Improvement of the electromechanical performance of carboxymethylcellulose-based actuators by graphene nanoplatelet loading

• Published in: Cellulose (London) Vol. 22; no. 5; pp. 3251 - 3260
• Main Authors: Ozdemir, Okan, Karakuzu, Ramazan, Sarikanat, Mehmet, Seki, Yoldas, Akar, Emine, Cetin, Levent, Yilmaz, Ozgun Cem, Sever, Kutlay, Sen, Ibrahim, Gurses, Baris Oguz
• Format: Journal Article
• Language: English
• Published: Dordrecht Springer Netherlands 01.10.2015; Springer Nature B.V
• Subjects: Actuators; Bioorganic Chemistry; Ceramics; Chemistry; Chemistry and Materials Science; Composites; Excitation; Fourier transforms; Glass; Graphene; Infrared analysis; Mechanical properties; Modulus of elasticity; Natural Materials; Organic Chemistry; Original Paper; Physical Chemistry; Polymer Sciences; Scanning electron microscopy; Sustainable Development; Tensile tests; Thermogravimetric analysis; Ultimate tensile strength; Mechanical properties; Carboxymethylcellulose; Graphene; Smart materials; Electromechanical properties
• ISSN: 0969-0239; 1572-882X
• DOI: 10.1007/s10570-015-0702-3

In this article, the effects of graphene loading (0.1, 0.2, 0.3 wt%) on both the electromechanical and mechanical properties of carboxymethylcellulose (CMC)-based actuators were investigated.

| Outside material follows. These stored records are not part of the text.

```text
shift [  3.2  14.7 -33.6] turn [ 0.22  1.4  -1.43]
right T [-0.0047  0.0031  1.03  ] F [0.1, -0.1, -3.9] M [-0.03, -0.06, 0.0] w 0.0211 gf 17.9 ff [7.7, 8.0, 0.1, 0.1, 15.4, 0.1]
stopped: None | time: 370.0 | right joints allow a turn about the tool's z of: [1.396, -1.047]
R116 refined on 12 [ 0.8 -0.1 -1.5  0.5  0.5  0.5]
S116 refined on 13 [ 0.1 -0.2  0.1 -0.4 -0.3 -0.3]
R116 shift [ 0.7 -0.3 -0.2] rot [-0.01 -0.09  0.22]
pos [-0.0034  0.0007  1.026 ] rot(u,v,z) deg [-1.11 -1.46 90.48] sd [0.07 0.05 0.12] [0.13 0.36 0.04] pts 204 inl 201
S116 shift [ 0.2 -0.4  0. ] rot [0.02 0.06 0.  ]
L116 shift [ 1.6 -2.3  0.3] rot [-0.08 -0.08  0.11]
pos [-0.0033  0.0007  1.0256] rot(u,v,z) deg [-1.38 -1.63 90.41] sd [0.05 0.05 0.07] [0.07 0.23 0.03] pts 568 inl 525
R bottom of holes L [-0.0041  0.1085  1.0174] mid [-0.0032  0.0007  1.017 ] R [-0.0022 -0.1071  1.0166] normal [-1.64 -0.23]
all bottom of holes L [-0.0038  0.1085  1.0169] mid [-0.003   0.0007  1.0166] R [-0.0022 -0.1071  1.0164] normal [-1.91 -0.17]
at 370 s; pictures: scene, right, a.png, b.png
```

CMC-based graphene-loaded actuators were prepared by using 1-butyl-3-methylimidazolium bromide. The synthesized graphene-loaded actuators were characterized by Fourier transform infrared, X-ray diffraction analysis, thermogravimetric analysis, scanning electron microscopy, and tensile tests. Electromechanical properties of the actuators were obtained under DC excitation voltages of 1, 3, 5, and 7 V with a laser displacement sensor. According to the obtained results, the ultimate tensile strength of CMC-based actuators containing 0.3 wt% graphene was higher than that of unloaded actuators by approximately 72.8 %. In addition, the Young’s modulus value of the graphene-loaded actuators increased continuously with increasing graphene content. Under a DC excitation voltage of 5 V, the maximum tip displacement of 0.2 wt% graphene-loaded actuators increased by about 15 % compared to unloaded actuators.